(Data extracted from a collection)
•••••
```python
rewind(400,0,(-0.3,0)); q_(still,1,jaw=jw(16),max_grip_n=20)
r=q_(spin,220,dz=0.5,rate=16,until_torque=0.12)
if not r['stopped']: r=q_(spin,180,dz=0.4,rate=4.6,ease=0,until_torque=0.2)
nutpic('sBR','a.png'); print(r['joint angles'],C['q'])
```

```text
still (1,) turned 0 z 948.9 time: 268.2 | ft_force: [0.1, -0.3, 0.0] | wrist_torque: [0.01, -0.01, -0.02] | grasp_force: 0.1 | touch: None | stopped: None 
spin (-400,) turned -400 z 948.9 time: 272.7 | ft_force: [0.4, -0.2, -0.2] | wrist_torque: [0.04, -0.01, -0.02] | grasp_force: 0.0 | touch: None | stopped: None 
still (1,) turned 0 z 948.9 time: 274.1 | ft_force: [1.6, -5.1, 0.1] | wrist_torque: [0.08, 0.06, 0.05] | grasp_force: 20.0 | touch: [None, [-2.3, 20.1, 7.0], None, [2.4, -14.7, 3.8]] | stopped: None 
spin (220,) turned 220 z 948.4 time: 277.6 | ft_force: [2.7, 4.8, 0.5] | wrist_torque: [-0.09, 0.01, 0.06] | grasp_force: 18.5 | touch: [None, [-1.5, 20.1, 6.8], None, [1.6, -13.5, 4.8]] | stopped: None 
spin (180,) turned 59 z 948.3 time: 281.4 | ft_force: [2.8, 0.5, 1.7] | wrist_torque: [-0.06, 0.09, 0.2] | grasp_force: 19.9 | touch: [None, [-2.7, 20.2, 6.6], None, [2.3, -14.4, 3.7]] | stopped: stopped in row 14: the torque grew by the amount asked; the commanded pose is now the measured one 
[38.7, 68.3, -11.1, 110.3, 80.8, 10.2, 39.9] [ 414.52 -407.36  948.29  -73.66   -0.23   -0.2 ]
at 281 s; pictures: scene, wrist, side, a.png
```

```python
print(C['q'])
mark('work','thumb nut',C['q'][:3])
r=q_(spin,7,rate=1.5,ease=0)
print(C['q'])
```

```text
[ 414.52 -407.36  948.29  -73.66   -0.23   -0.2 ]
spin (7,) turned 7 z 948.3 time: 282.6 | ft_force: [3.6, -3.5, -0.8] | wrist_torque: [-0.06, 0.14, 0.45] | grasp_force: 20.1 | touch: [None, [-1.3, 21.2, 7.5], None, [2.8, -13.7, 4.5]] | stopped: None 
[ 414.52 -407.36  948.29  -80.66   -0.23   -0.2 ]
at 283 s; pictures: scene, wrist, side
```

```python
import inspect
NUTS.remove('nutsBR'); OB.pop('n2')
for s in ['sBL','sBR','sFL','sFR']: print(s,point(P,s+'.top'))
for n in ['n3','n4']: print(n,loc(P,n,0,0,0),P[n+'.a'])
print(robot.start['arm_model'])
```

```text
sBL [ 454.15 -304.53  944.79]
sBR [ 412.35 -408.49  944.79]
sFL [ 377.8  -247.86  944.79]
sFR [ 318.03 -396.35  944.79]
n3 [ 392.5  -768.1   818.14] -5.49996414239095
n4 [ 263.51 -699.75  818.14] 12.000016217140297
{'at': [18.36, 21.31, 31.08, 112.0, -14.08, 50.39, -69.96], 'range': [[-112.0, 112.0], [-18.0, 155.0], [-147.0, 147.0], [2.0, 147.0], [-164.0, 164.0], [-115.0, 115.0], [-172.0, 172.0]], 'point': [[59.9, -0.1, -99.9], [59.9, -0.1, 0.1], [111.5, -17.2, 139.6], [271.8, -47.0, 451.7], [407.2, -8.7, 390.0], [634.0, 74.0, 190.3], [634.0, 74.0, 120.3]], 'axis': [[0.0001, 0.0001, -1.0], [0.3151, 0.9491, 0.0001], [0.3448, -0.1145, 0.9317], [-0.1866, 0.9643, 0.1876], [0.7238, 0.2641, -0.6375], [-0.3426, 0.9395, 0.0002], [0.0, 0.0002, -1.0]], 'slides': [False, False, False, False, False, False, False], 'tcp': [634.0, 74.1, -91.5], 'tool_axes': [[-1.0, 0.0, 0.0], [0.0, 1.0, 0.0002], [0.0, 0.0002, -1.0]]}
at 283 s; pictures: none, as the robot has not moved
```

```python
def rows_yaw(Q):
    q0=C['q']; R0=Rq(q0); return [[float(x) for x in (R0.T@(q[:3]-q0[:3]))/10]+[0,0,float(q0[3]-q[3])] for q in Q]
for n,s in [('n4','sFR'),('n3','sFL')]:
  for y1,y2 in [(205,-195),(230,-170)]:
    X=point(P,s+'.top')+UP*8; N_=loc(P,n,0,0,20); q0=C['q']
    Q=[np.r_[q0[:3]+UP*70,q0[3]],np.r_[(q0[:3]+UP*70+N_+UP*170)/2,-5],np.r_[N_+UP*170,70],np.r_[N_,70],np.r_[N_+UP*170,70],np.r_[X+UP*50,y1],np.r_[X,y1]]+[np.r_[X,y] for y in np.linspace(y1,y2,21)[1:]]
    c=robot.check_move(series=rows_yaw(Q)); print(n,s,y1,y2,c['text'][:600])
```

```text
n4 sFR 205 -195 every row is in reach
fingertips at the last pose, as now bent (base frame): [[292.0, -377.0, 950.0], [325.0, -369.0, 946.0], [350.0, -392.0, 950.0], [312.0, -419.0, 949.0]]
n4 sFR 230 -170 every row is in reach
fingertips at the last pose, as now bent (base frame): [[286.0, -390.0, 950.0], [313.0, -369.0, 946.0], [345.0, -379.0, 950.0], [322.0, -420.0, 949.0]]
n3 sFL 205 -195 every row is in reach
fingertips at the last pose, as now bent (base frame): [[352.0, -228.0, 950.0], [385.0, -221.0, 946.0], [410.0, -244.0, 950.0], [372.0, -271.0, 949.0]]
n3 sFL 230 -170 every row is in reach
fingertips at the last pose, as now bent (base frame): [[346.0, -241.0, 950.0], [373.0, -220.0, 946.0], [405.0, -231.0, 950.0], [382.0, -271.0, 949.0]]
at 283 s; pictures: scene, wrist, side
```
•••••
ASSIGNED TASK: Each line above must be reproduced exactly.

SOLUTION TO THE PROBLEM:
```python
rewind(400,0,(-0.3,0)); q_(still,1,jaw=jw(16),max_grip_n=20)
r=q_(spin,220,dz=0.5,rate=16,until_torque=0.12)
if not r['stopped']: r=q_(spin,180,dz=0.4,rate=4.6,ease=0,until_torque=0.2)
nutpic('sBR','a.png'); print(r['joint angles'],C['q'])
```

```text
still (1,) turned 0 z 948.9 time: 268.2 | ft_force: [0.1, -0.3, 0.0] | wrist_torque: [0.01, -0.01, -0.02] | grasp_force: 0.1 | touch: None | stopped: None 
spin (-400,) turned -400 z 948.9 time: 272.7 | ft_force: [0.4, -0.2, -0.2] | wrist_torque: [0.04, -0.01, -0.02] | grasp_force: 0.0 | touch: None | stopped: None 
still (1,) turned 0 z 948.9 time: 274.1 | ft_force: [1.6, -5.1, 0.1] | wrist_torque: [0.08, 0.06, 0.05] | grasp_force: 20.0 | touch: [None, [-2.3, 20.1, 7.0], None, [2.4, -14.7, 3.8]] | stopped: None 
spin (220,) turned 220 z 948.4 time: 277.6 | ft_force: [2.7, 4.8, 0.5] | wrist_torque: [-0.09, 0.01, 0.06] | grasp_force: 18.5 | touch: [None, [-1.5, 20.1, 6.8], None, [1.6, -13.5, 4.8]] | stopped: None 
spin (180,) turned 59 z 948.3 time: 281.4 | ft_force: [2.8, 0.5, 1.7] | wrist_torque: [-0.06, 0.09, 0.2] | grasp_force: 19.9 | touch: [None, [-2.7, 20.2, 6.6], None, [2.3, -14.4, 3.7]] | stopped: stopped in row 14: the torque grew by the amount asked; the commanded pose is now the measured one 
[38.7, 68.3, -11.1, 110.3, 80.8, 10.2, 39.9] [ 414.52 -407.36  948.29  -73.66   -0.23   -0.2 ]
at 281 s; pictures: scene, wrist, side, a.png
```

```python
print(C['q'])
mark('work','thumb nut',C['q'][:3])
r=q_(spin,7,rate=1.5,ease=0)
print(C['q'])
```

```text
[ 414.52 -407.36  948.29  -73.66   -0.23   -0.2 ]
spin (7,) turned 7 z 948.3 time: 282.6 | ft_force: [3.6, -3.5, -0.8] | wrist_torque: [-0.06, 0.14, 0.45] | grasp_force: 20.1 | touch: [None, [-1.3, 21.2, 7.5], None, [2.8, -13.7, 4.5]] | stopped: None 
[ 414.52 -407.36  948.29  -80.66   -0.23   -0.2 ]
at 283 s; pictures: scene, wrist, side
```

```python
import inspect
NUTS.remove('nutsBR'); OB.pop('n2')
for s in ['sBL','sBR','sFL','sFR']: print(s,point(P,s+'.top'))
for n in ['n3','n4']: print(n,loc(P,n,0,0,0),P[n+'.a'])
print(robot.start['arm_model'])
```

```text
sBL [ 454.15 -304.53  944.79]
sBR [ 412.35 -408.49  944.79]
sFL [ 377.8  -247.86  944.79]
sFR [ 318.03 -396.35  944.79]
n3 [ 392.5  -768.1   818.14] -5.49996414239095
n4 [ 263.51 -699.75  818.14] 12.000016217140297
{'at': [18.36, 21.31, 31.08, 112.0, -14.08, 50.39, -69.96], 'range': [[-112.0, 112.0], [-18.0, 155.0], [-147.0, 147.0], [2.0, 147.0], [-164.0, 164.0], [-115.0, 115.0], [-172.0, 172.0]], 'point': [[59.9, -0.1, -99.9], [59.9, -0.1, 0.1], [111.5, -17.2, 139.6], [271.8, -47.0, 451.7], [407.2, -8.7, 390.0], [634.0, 74.0, 190.3], [634.0, 74.0, 120.3]], 'axis': [[0.0001, 0.0001, -1.0], [0.3151, 0.9491, 0.0001], [0.3448, -0.1145, 0.9317], [-0.1866, 0.9643, 0.1876], [0.7238, 0.2641, -0.6375], [-0.3426, 0.9395, 0.0002], [0.0, 0.0002, -1.0]], 'slides': [False, False, False, False, False, False, False], 'tcp': [634.0, 74.1, -91.5], 'tool_axes': [[-1.0, 0.0, 0.0], [0.0, 1.0, 0.0002], [0.0, 0.0002, -1.0]]}
at 283 s; pictures: none, as the robot has not moved
```

```python
def rows_yaw(Q):
    q0=C['q']; R0=Rq(q0); return [[float(x) for x in (R0.T@(q[:3]-q0[:3]))/10]+[0,0,float(q0[3]-q[3])] for q in Q]
for n,s in [('n4','sFR'),('n3','sFL')]:
  for y1,y2 in [(205,-195),(230,-170)]:
    X=point(P,s+'.top')+UP*8; N_=loc(P,n,0,0,20); q0=C['q']
    Q=[np.r_[q0[:3]+UP*70,q0[3]],np.r_[(q0[:3]+UP*70+N_+UP*170)/2,-5],np.r_[N_+UP*170,70],np.r_[N_,70],np.r_[N_+UP*170,70],np.r_[X+UP*50,y1],np.r_[X,y1]]+[np.r_[X,y] for y in np.linspace(y1,y2,21)[1:]]
    c=robot.check_move(series=rows_yaw(Q)); print(n,s,y1,y2,c['text'][:600])
```

```text
n4 sFR 205 -195 every row is in reach
fingertips at the last pose, as now bent (base frame): [[292.0, -377.0, 950.0], [325.0, -369.0, 946.0], [350.0, -392.0, 950.0], [312.0, -419.0, 949.0]]
n4 sFR 230 -170 every row is in reach
fingertips at the last pose, as now bent (base frame): [[286.0, -390.0, 950.0], [313.0, -369.0, 946.0], [345.0, -379.0, 950.0], [322.0, -420.0, 949.0]]
n3 sFL 205 -195 every row is in reach
fingertips at the last pose, as now bent (base frame): [[352.0, -228.0, 950.0], [385.0, -221.0, 946.0], [410.0, -244.0, 950.0], [372.0, -271.0, 949.0]]
n3 sFL 230 -170 every row is in reach
fingertips at the last pose, as now bent (base frame): [[346.0, -241.0, 950.0], [373.0, -220.0, 946.0], [405.0, -231.0, 950.0], [382.0, -271.0, 949.0]]
at 283 s; pictures: scene, wrist, side
```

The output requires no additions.